Rust began in 2006 as a personal project of Mozilla employee Graydon Hoare. Hoare explained the reasons behind his work in 2012:

Many obviously good ideas, widely accepted and loved in other languages, are not added to widely used system languages, or are only added to systems with very poor (insecure, hostile to concurrency) memory models. In the late ’70s and early’ 80s, there were a lot of good competitors in this space, and I wanted to revive some of their ideas and give them another chance based on the theory that the environment had changed: The Internet was highly concurrent and highly security-conscious, and as a result, solutions with C and C ++ designs were changing.

Mozilla accepted Hoare’s work in 2009 and officially announced the company in 2010. Over the past decade, Rust has flourished and gained popularity, gradually infiltrating the infrastructure that powers companies like AWS, Microsoft, and Google. But it has not yet brightened Mozilla’s future. In fact, Mozilla laid off a significant portion of its workforce in 2020, including many of the major contributors to Rust. These Rust contributors can easily find work elsewhere because Rust is so important to almost any company that relies on systems engineering work.
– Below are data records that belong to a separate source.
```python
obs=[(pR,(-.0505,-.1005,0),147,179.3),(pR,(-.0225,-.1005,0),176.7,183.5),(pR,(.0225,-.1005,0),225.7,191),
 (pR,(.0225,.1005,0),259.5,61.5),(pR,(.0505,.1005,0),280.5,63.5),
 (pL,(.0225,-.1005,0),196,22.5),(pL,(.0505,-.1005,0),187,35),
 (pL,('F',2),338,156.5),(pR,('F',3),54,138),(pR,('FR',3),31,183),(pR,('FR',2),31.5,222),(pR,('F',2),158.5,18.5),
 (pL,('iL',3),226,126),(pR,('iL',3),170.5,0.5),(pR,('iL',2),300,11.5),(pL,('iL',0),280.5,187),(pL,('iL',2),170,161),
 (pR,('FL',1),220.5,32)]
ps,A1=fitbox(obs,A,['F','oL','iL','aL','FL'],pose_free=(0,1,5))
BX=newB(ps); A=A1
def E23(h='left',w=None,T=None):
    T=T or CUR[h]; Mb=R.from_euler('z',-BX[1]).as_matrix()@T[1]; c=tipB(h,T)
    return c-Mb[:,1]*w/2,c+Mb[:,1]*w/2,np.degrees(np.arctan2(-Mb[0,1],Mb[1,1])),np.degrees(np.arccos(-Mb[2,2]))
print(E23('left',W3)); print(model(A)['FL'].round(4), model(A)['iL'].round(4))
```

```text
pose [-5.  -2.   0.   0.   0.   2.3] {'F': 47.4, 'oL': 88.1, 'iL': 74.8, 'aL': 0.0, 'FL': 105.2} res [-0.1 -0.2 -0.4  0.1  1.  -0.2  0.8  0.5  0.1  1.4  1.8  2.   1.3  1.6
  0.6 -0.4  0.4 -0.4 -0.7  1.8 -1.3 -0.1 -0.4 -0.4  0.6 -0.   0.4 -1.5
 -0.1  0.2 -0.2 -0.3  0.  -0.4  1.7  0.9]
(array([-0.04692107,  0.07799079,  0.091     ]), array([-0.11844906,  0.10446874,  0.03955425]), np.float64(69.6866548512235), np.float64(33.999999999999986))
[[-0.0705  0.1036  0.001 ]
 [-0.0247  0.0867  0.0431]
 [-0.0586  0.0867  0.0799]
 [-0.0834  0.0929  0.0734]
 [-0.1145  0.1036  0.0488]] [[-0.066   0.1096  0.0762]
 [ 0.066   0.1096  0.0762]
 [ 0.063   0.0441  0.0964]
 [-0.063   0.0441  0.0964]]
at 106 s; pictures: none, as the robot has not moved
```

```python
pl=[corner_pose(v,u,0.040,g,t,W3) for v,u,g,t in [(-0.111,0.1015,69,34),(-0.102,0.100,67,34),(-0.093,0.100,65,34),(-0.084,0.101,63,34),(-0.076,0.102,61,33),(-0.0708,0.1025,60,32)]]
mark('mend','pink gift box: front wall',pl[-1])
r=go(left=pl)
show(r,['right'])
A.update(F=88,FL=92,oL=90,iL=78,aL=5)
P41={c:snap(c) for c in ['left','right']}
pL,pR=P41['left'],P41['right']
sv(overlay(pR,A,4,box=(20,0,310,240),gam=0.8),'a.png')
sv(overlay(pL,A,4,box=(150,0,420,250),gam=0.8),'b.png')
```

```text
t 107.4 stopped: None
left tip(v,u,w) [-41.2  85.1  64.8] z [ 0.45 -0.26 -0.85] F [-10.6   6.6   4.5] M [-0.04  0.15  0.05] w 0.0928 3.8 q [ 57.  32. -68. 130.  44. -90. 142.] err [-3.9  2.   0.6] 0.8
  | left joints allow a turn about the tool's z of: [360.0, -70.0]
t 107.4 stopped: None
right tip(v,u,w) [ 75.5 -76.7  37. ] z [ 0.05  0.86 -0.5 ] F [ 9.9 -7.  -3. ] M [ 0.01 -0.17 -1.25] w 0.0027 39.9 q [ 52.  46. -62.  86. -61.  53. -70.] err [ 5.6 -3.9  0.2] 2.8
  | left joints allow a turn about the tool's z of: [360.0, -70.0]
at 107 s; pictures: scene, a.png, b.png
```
This brings us back to Mozilla’s problems. Despite the incredible contributions Mozilla has made in technology over the years, its future remains uncertain. The impact of Mozilla’s most impressive contribution may not be fully realized for years to come. The vast number of cloud services we rely on every day, directly or indirectly, are increasingly built using Rust.
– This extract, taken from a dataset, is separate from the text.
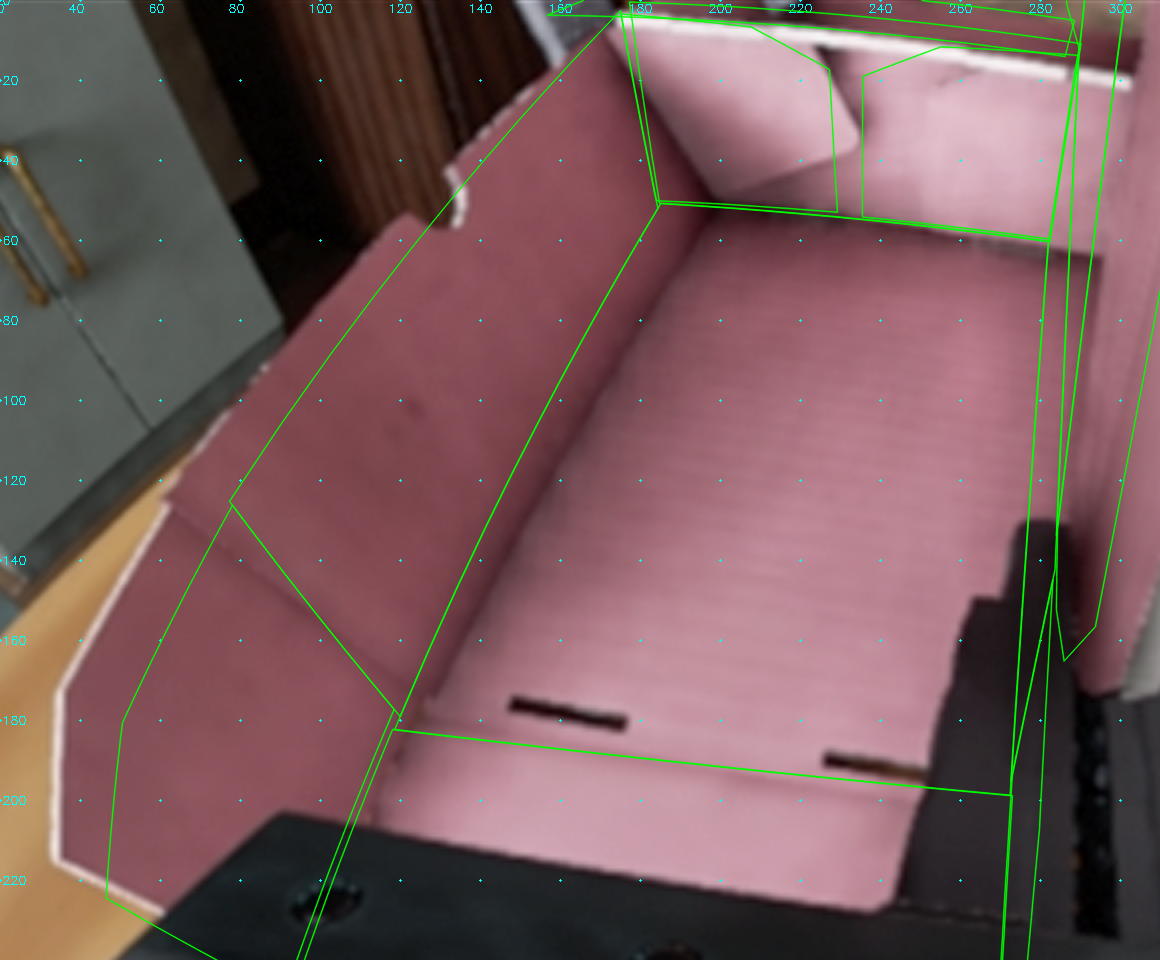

Commenting on Rust’s growing popularity, RedMonk analyst James Governor highlighted Rust’s ability to fill various markets as the key to its success: “I first encountered it in the iot space — Rust for device programming. It’s clearly growing as a systems programming language, and the ecosystem around Rust and WASM/WASI and serverless computing from Fastly looks very interesting.”

This ability to enable developers to build “robust, fast, and correct” code, as Mozilla has shown, will make Rust more common in system development. Mozilla may not benefit directly from this innovation, but through the growth and contribution of Rust, Mozilla has given us something bigger and even more strategic than Firefox.